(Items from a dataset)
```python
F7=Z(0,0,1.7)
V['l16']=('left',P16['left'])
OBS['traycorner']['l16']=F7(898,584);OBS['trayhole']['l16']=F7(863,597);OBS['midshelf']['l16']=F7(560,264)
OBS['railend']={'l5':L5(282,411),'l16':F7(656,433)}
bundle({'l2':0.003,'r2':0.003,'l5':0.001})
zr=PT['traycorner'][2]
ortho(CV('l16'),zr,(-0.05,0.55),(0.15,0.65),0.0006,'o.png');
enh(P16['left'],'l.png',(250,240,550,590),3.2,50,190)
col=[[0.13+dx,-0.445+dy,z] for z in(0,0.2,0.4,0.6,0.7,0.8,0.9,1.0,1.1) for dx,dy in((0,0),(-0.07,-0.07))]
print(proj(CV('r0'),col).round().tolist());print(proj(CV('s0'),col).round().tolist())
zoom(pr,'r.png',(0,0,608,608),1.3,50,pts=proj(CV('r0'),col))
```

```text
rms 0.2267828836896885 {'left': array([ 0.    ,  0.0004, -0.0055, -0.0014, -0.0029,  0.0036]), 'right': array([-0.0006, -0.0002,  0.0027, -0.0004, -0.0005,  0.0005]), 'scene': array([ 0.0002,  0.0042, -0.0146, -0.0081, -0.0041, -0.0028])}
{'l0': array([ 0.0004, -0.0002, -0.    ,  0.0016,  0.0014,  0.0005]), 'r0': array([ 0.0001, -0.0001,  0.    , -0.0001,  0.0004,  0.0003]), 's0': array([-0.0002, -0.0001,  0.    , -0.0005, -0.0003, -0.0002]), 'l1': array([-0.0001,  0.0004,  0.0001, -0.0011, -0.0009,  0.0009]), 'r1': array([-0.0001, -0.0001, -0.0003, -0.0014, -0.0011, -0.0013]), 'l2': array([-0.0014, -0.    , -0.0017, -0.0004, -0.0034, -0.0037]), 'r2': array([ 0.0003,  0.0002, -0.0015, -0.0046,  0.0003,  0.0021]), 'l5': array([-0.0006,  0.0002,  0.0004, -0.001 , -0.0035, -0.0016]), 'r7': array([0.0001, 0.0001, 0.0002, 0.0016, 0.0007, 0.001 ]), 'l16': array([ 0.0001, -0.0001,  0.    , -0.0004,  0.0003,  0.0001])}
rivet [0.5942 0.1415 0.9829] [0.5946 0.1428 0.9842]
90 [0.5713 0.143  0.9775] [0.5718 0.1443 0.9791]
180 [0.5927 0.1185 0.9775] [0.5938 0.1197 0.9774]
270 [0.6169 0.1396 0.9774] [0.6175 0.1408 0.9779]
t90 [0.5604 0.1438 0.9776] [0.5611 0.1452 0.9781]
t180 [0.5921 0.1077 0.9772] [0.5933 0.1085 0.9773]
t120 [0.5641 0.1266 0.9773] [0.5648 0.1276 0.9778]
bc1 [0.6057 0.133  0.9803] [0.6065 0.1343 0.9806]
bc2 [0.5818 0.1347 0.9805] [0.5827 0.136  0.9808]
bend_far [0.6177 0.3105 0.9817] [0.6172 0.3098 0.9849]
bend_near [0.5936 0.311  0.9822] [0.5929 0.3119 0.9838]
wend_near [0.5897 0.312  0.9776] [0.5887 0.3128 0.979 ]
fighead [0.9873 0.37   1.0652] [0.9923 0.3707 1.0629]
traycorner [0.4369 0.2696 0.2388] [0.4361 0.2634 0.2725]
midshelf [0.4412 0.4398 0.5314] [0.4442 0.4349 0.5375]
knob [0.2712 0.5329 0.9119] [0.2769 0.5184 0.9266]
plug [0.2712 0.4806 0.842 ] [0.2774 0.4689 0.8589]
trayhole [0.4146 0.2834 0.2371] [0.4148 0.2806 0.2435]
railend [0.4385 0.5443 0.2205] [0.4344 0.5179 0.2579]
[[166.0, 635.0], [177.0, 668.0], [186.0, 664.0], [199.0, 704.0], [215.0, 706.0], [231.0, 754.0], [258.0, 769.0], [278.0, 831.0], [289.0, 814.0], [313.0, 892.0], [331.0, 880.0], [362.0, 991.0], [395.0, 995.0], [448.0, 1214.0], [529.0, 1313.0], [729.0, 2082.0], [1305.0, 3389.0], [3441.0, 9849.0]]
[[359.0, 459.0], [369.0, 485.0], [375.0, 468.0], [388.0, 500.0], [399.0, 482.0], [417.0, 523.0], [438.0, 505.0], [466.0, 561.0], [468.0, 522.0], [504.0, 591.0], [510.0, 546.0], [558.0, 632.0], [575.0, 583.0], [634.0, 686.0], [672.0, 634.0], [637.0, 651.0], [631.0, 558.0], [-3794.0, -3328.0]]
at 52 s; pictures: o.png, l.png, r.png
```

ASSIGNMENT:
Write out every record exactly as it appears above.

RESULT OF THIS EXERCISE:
```python
F7=Z(0,0,1.7)
V['l16']=('left',P16['left'])
OBS['traycorner']['l16']=F7(898,584);OBS['trayhole']['l16']=F7(863,597);OBS['midshelf']['l16']=F7(560,264)
OBS['railend']={'l5':L5(282,411),'l16':F7(656,433)}
bundle({'l2':0.003,'r2':0.003,'l5':0.001})
zr=PT['traycorner'][2]
ortho(CV('l16'),zr,(-0.05,0.55),(0.15,0.65),0.0006,'o.png');
enh(P16['left'],'l.png',(250,240,550,590),3.2,50,190)
col=[[0.13+dx,-0.445+dy,z] for z in(0,0.2,0.4,0.6,0.7,0.8,0.9,1.0,1.1) for dx,dy in((0,0),(-0.07,-0.07))]
print(proj(CV('r0'),col).round().tolist());print(proj(CV('s0'),col).round().tolist())
zoom(pr,'r.png',(0,0,608,608),1.3,50,pts=proj(CV('r0'),col))
```

```text
rms 0.2267828836896885 {'left': array([ 0.    ,  0.0004, -0.0055, -0.0014, -0.0029,  0.0036]), 'right': array([-0.0006, -0.0002,  0.0027, -0.0004, -0.0005,  0.0005]), 'scene': array([ 0.0002,  0.0042, -0.0146, -0.0081, -0.0041, -0.0028])}
{'l0': array([ 0.0004, -0.0002, -0.    ,  0.0016,  0.0014,  0.0005]), 'r0': array([ 0.0001, -0.0001,  0.    , -0.0001,  0.0004,  0.0003]), 's0': array([-0.0002, -0.0001,  0.    , -0.0005, -0.0003, -0.0002]), 'l1': array([-0.0001,  0.0004,  0.0001, -0.0011, -0.0009,  0.0009]), 'r1': array([-0.0001, -0.0001, -0.0003, -0.0014, -0.0011, -0.0013]), 'l2': array([-0.0014, -0.    , -0.0017, -0.0004, -0.0034, -0.0037]), 'r2': array([ 0.0003,  0.0002, -0.0015, -0.0046,  0.0003,  0.0021]), 'l5': array([-0.0006,  0.0002,  0.0004, -0.001 , -0.0035, -0.0016]), 'r7': array([0.0001, 0.0001, 0.0002, 0.0016, 0.0007, 0.001 ]), 'l16': array([ 0.0001, -0.0001,  0.    , -0.0004,  0.0003,  0.0001])}
rivet [0.5942 0.1415 0.9829] [0.5946 0.1428 0.9842]
90 [0.5713 0.143  0.9775] [0.5718 0.1443 0.9791]
180 [0.5927 0.1185 0.9775] [0.5938 0.1197 0.9774]
270 [0.6169 0.1396 0.9774] [0.6175 0.1408 0.9779]
t90 [0.5604 0.1438 0.9776] [0.5611 0.1452 0.9781]
t180 [0.5921 0.1077 0.9772] [0.5933 0.1085 0.9773]
t120 [0.5641 0.1266 0.9773] [0.5648 0.1276 0.9778]
bc1 [0.6057 0.133  0.9803] [0.6065 0.1343 0.9806]
bc2 [0.5818 0.1347 0.9805] [0.5827 0.136  0.9808]
bend_far [0.6177 0.3105 0.9817] [0.6172 0.3098 0.9849]
bend_near [0.5936 0.311  0.9822] [0.5929 0.3119 0.9838]
wend_near [0.5897 0.312  0.9776] [0.5887 0.3128 0.979 ]
fighead [0.9873 0.37   1.0652] [0.9923 0.3707 1.0629]
traycorner [0.4369 0.2696 0.2388] [0.4361 0.2634 0.2725]
midshelf [0.4412 0.4398 0.5314] [0.4442 0.4349 0.5375]
knob [0.2712 0.5329 0.9119] [0.2769 0.5184 0.9266]
plug [0.2712 0.4806 0.842 ] [0.2774 0.4689 0.8589]
trayhole [0.4146 0.2834 0.2371] [0.4148 0.2806 0.2435]
railend [0.4385 0.5443 0.2205] [0.4344 0.5179 0.2579]
[[166.0, 635.0], [177.0, 668.0], [186.0, 664.0], [199.0, 704.0], [215.0, 706.0], [231.0, 754.0], [258.0, 769.0], [278.0, 831.0], [289.0, 814.0], [313.0, 892.0], [331.0, 880.0], [362.0, 991.0], [395.0, 995.0], [448.0, 1214.0], [529.0, 1313.0], [729.0, 2082.0], [1305.0, 3389.0], [3441.0, 9849.0]]
[[359.0, 459.0], [369.0, 485.0], [375.0, 468.0], [388.0, 500.0], [399.0, 482.0], [417.0, 523.0], [438.0, 505.0], [466.0, 561.0], [468.0, 522.0], [504.0, 591.0], [510.0, 546.0], [558.0, 632.0], [575.0, 583.0], [634.0, 686.0], [672.0, 634.0], [637.0, 651.0], [631.0, 558.0], [-3794.0, -3328.0]]
at 52 s; pictures: o.png, l.png, r.png
```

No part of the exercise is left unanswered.